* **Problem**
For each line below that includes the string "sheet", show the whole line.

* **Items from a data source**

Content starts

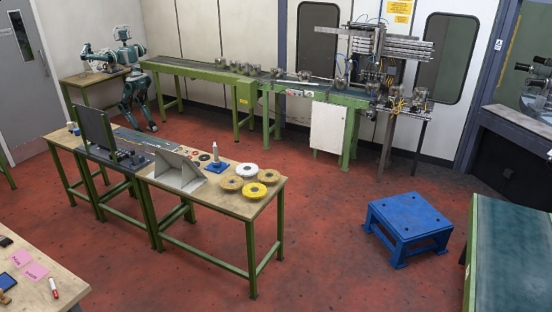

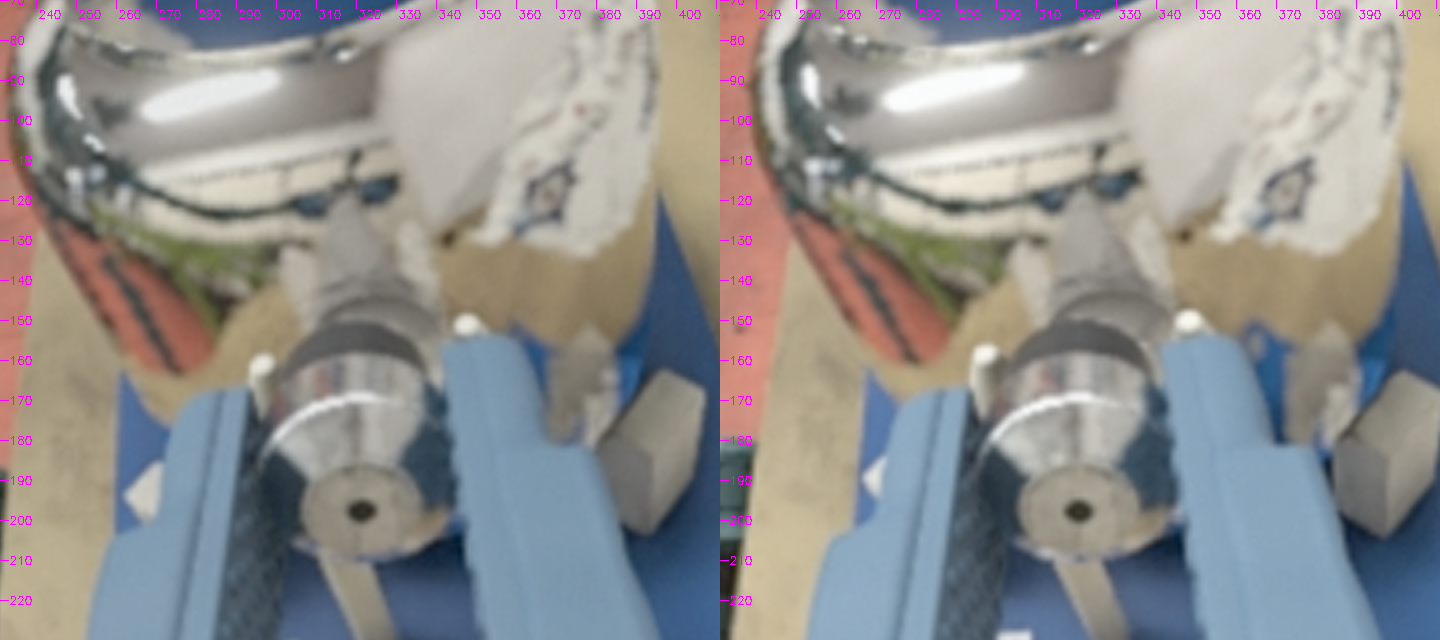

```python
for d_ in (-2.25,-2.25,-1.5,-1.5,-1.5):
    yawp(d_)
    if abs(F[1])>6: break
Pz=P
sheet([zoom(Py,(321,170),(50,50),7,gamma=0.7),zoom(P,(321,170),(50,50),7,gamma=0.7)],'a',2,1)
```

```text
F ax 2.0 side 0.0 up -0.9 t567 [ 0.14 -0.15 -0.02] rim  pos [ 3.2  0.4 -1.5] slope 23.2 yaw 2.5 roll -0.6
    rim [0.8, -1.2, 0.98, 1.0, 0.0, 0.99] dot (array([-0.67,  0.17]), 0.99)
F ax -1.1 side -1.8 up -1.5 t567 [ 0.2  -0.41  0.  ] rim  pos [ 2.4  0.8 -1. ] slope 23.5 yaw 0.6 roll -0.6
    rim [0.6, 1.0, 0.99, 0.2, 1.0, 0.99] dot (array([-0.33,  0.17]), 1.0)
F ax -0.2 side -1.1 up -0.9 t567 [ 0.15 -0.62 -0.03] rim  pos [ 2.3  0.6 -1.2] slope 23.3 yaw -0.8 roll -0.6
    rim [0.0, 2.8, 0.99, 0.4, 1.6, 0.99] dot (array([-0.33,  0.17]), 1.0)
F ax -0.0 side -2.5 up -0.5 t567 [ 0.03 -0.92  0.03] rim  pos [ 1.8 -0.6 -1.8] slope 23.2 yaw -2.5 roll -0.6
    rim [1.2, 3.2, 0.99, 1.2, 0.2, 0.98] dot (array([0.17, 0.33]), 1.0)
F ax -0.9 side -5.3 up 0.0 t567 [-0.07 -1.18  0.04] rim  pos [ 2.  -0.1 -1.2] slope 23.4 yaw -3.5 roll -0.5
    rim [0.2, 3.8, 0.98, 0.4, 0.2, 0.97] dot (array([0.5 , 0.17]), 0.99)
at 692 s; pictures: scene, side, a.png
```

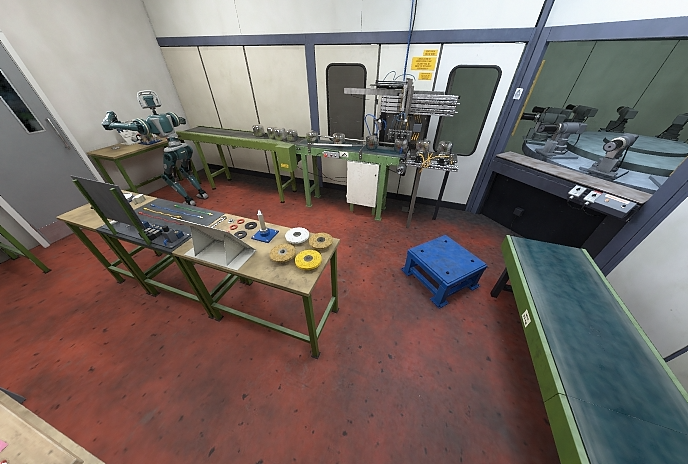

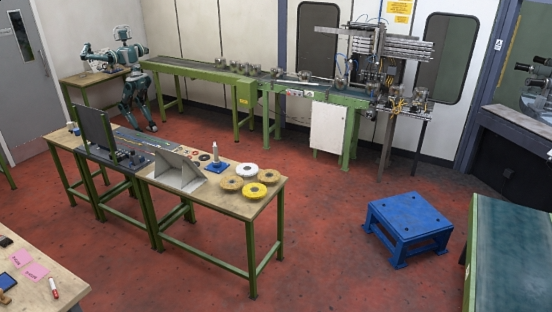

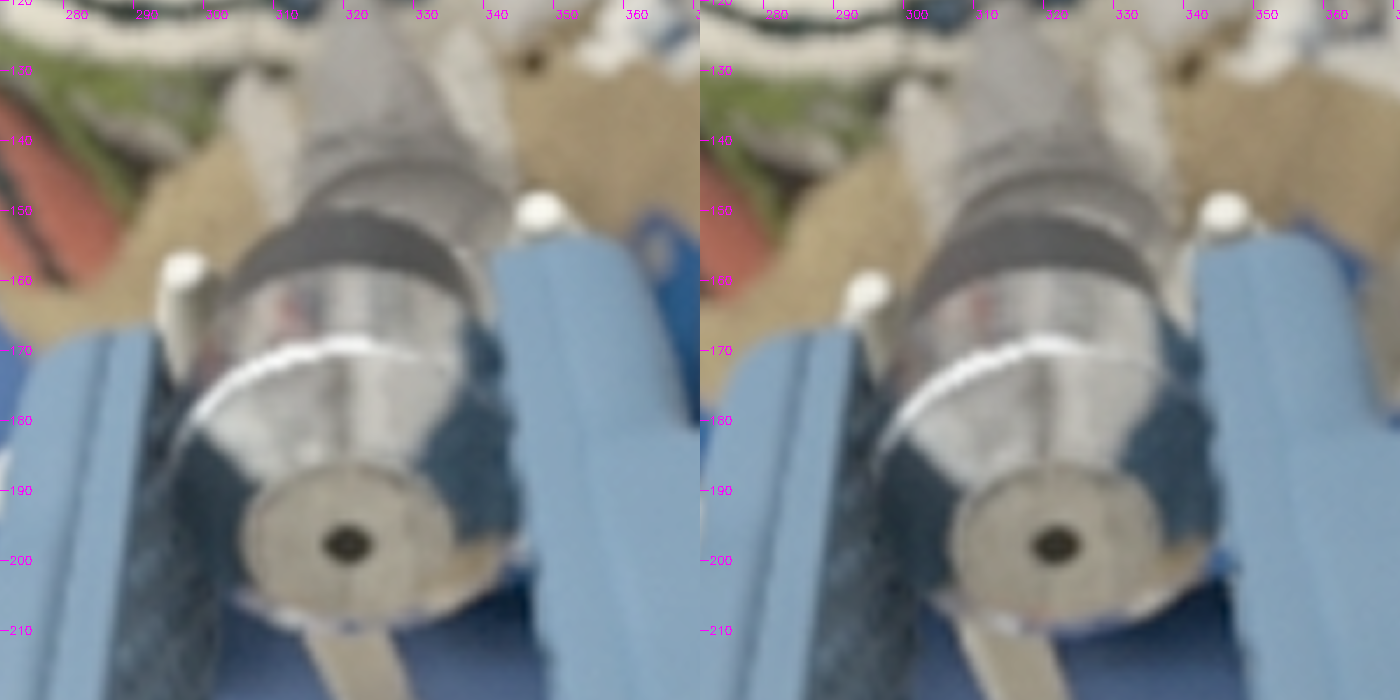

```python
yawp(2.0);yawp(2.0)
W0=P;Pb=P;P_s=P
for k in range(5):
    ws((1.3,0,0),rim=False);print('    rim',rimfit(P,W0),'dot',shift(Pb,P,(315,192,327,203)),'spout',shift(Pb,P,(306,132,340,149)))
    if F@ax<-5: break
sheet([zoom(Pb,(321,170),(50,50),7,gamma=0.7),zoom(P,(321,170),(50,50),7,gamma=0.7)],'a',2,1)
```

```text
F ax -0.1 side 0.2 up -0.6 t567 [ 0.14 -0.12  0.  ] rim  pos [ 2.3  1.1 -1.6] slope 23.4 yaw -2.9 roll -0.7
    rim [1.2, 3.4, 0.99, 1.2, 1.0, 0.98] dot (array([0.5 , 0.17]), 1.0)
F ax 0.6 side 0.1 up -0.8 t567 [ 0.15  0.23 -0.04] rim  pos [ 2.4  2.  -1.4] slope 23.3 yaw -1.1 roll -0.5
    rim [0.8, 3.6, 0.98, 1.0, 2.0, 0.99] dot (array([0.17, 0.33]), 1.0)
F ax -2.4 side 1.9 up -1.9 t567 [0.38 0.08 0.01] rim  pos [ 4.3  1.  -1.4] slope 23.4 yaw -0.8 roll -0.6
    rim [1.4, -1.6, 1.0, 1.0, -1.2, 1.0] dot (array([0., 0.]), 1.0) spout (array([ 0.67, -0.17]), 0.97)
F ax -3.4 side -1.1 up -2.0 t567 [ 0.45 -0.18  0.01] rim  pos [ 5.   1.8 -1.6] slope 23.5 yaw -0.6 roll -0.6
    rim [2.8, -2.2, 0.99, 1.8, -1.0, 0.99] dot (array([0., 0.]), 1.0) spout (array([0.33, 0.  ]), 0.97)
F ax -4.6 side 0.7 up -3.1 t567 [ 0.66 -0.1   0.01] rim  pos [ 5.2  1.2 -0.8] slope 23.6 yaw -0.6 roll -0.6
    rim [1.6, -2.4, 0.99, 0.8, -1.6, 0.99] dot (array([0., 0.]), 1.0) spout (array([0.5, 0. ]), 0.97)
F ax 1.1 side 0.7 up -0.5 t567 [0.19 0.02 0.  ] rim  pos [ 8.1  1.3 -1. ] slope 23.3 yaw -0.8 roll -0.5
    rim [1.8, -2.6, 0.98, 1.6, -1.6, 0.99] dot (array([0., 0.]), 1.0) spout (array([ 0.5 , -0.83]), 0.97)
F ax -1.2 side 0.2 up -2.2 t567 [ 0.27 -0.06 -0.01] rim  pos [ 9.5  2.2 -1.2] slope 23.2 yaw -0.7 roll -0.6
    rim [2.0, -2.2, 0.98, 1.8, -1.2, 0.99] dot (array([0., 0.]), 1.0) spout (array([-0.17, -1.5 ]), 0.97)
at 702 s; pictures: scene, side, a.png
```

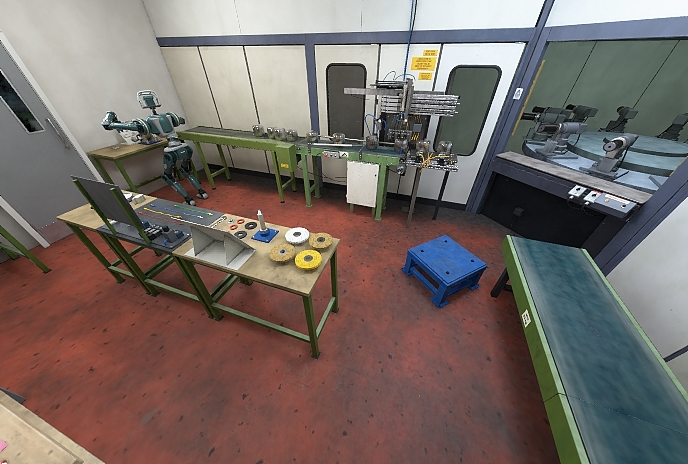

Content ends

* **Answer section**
sheet([zoom(Py,(321,170),(50,50),7,gamma=0.7),zoom(P,(321,170),(50,50),7,gamma=0.7)],'a',2,1)
sheet([zoom(Pb,(321,170),(50,50),7,gamma=0.7),zoom(P,(321,170),(50,50),7,gamma=0.7)],'a',2,1)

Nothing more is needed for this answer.